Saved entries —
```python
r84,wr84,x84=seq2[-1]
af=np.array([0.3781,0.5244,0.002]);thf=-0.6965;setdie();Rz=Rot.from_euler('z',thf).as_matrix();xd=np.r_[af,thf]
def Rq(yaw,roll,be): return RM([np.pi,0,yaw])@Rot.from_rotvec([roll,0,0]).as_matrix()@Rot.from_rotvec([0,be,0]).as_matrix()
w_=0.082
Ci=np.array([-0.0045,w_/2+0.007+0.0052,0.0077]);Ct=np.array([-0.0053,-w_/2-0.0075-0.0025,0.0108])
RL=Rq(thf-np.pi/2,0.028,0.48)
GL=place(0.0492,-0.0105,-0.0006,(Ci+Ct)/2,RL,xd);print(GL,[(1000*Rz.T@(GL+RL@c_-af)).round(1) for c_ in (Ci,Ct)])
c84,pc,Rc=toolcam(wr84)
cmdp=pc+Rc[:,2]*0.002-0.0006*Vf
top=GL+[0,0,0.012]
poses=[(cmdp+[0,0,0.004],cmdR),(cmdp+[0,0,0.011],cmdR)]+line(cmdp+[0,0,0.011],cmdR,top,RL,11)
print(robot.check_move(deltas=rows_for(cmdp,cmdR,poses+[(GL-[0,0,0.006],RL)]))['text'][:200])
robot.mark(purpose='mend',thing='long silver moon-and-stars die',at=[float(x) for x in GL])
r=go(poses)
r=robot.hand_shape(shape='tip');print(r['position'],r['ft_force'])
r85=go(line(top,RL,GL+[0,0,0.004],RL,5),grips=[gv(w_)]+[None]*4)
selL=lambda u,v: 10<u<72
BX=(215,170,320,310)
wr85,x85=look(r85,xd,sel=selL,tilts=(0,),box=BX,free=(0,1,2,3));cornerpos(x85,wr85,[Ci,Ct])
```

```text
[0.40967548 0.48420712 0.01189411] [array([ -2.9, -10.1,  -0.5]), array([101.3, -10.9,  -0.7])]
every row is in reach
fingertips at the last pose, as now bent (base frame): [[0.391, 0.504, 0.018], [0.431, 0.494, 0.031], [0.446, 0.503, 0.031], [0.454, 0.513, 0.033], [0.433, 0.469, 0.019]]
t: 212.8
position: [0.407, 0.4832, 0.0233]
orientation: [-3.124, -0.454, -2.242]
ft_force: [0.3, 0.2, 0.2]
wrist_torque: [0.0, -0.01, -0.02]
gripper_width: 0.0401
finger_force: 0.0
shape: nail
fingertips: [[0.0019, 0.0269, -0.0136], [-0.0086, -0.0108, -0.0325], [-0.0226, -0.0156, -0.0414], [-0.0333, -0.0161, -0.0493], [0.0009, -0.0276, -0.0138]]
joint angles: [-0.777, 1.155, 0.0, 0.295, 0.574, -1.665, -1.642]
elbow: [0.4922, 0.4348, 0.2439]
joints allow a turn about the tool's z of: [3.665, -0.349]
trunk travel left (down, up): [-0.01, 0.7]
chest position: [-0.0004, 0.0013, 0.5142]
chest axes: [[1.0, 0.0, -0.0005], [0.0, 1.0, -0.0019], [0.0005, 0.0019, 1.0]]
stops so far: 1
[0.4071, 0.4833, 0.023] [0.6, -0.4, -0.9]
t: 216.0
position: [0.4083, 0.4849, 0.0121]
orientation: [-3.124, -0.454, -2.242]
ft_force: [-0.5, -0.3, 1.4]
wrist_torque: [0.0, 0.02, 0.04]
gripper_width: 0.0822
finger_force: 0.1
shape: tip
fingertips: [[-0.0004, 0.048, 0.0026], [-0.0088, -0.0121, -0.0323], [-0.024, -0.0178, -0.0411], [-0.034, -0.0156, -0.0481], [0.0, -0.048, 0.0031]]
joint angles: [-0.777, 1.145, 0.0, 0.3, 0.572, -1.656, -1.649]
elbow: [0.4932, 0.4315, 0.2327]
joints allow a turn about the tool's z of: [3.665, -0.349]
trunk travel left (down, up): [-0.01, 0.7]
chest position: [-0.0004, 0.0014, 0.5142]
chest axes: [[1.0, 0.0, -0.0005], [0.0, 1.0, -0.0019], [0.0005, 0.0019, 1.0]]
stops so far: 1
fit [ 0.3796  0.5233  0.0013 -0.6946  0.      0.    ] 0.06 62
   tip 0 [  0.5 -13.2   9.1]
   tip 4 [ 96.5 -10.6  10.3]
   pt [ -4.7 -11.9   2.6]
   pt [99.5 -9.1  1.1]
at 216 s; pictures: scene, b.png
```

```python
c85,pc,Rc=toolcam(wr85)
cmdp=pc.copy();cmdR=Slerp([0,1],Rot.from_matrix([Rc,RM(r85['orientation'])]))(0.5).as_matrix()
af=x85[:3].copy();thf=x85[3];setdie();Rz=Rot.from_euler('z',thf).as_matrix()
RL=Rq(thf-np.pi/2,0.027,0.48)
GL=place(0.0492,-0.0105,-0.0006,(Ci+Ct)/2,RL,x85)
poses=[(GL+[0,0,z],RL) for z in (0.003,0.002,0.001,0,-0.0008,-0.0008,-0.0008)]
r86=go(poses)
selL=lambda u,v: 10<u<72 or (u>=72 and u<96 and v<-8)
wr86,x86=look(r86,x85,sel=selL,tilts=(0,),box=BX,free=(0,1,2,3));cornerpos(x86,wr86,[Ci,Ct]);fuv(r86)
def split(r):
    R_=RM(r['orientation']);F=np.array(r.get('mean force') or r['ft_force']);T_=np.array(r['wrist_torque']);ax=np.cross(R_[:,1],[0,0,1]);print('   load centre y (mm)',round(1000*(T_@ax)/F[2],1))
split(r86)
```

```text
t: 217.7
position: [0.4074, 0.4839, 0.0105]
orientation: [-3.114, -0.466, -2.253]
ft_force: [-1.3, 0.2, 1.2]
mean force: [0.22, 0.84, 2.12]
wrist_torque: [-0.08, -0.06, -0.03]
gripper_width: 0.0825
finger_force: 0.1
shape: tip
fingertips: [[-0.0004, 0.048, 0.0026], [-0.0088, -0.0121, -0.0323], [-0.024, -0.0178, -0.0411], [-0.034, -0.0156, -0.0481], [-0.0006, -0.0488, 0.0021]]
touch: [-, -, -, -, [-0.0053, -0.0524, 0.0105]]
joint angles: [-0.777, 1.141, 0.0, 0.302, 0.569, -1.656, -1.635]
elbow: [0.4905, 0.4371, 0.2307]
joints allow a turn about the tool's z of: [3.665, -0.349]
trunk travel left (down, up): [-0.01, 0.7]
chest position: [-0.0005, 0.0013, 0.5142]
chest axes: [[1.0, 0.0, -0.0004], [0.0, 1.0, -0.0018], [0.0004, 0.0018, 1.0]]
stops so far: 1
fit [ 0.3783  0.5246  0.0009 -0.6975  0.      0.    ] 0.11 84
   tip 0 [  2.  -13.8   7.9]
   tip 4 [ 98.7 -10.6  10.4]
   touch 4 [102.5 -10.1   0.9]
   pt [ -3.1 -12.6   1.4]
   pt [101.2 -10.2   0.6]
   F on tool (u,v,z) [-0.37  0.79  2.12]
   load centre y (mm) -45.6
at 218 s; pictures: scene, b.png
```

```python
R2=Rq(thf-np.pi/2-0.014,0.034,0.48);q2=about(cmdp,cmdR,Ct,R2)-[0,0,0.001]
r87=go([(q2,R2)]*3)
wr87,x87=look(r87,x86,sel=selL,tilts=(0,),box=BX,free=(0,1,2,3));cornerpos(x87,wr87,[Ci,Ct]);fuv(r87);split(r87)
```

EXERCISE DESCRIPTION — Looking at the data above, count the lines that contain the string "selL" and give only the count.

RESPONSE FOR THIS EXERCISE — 5